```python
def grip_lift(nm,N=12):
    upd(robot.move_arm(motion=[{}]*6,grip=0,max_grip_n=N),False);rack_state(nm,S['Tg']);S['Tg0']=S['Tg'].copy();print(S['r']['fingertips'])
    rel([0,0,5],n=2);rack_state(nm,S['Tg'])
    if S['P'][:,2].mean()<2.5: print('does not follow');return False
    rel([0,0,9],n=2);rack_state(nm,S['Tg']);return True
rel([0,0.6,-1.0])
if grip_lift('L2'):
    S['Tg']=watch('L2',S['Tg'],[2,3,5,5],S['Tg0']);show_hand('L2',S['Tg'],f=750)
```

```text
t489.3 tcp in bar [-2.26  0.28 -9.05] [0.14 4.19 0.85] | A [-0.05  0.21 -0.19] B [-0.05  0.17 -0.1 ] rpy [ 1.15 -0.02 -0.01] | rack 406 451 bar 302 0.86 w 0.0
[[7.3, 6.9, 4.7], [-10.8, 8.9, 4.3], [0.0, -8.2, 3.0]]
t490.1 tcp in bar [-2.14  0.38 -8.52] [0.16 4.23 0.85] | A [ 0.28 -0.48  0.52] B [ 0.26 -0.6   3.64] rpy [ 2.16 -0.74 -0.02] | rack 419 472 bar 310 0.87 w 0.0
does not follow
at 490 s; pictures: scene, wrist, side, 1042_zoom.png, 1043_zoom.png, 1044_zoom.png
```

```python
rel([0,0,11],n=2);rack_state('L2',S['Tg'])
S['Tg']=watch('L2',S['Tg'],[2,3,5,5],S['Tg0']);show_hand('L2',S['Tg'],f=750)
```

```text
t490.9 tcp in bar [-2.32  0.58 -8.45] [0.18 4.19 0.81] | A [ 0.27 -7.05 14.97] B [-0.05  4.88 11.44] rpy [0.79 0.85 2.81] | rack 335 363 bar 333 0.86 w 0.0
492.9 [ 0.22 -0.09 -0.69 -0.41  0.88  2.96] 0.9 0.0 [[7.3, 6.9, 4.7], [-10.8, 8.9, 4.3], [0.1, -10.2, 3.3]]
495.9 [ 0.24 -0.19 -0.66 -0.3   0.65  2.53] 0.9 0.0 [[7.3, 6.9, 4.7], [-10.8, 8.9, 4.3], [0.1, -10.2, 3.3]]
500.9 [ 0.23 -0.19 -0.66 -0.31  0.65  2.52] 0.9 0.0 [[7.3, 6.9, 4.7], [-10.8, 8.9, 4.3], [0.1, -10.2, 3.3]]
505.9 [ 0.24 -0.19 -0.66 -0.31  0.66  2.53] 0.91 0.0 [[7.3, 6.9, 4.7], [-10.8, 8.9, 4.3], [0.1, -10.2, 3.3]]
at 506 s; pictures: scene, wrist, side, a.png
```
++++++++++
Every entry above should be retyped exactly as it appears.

```python
def grip_lift(nm,N=12):
    upd(robot.move_arm(motion=[{}]*6,grip=0,max_grip_n=N),False);rack_state(nm,S['Tg']);S['Tg0']=S['Tg'].copy();print(S['r']['fingertips'])
    rel([0,0,5],n=2);rack_state(nm,S['Tg'])
    if S['P'][:,2].mean()<2.5: print('does not follow');return False
    rel([0,0,9],n=2);rack_state(nm,S['Tg']);return True
rel([0,0.6,-1.0])
if grip_lift('L2'):
    S['Tg']=watch('L2',S['Tg'],[2,3,5,5],S['Tg0']);show_hand('L2',S['Tg'],f=750)
```

```text
t489.3 tcp in bar [-2.26  0.28 -9.05] [0.14 4.19 0.85] | A [-0.05  0.21 -0.19] B [-0.05  0.17 -0.1 ] rpy [ 1.15 -0.02 -0.01] | rack 406 451 bar 302 0.86 w 0.0
[[7.3, 6.9, 4.7], [-10.8, 8.9, 4.3], [0.0, -8.2, 3.0]]
t490.1 tcp in bar [-2.14  0.38 -8.52] [0.16 4.23 0.85] | A [ 0.28 -0.48  0.52] B [ 0.26 -0.6   3.64] rpy [ 2.16 -0.74 -0.02] | rack 419 472 bar 310 0.87 w 0.0
does not follow
at 490 s; pictures: scene, wrist, side, 1042_zoom.png, 1043_zoom.png, 1044_zoom.png
```

```python
rel([0,0,11],n=2);rack_state('L2',S['Tg'])
S['Tg']=watch('L2',S['Tg'],[2,3,5,5],S['Tg0']);show_hand('L2',S['Tg'],f=750)
```

```text
t490.9 tcp in bar [-2.32  0.58 -8.45] [0.18 4.19 0.81] | A [ 0.27 -7.05 14.97] B [-0.05  4.88 11.44] rpy [0.79 0.85 2.81] | rack 335 363 bar 333 0.86 w 0.0
492.9 [ 0.22 -0.09 -0.69 -0.41  0.88  2.96] 0.9 0.0 [[7.3, 6.9, 4.7], [-10.8, 8.9, 4.3], [0.1, -10.2, 3.3]]
495.9 [ 0.24 -0.19 -0.66 -0.3   0.65  2.53] 0.9 0.0 [[7.3, 6.9, 4.7], [-10.8, 8.9, 4.3], [0.1, -10.2, 3.3]]
500.9 [ 0.23 -0.19 -0.66 -0.31  0.65  2.52] 0.9 0.0 [[7.3, 6.9, 4.7], [-10.8, 8.9, 4.3], [0.1, -10.2, 3.3]]
505.9 [ 0.24 -0.19 -0.66 -0.31  0.66  2.53] 0.91 0.0 [[7.3, 6.9, 4.7], [-10.8, 8.9, 4.3], [0.1, -10.2, 3.3]]
at 506 s; pictures: scene, wrist, side, a.png
```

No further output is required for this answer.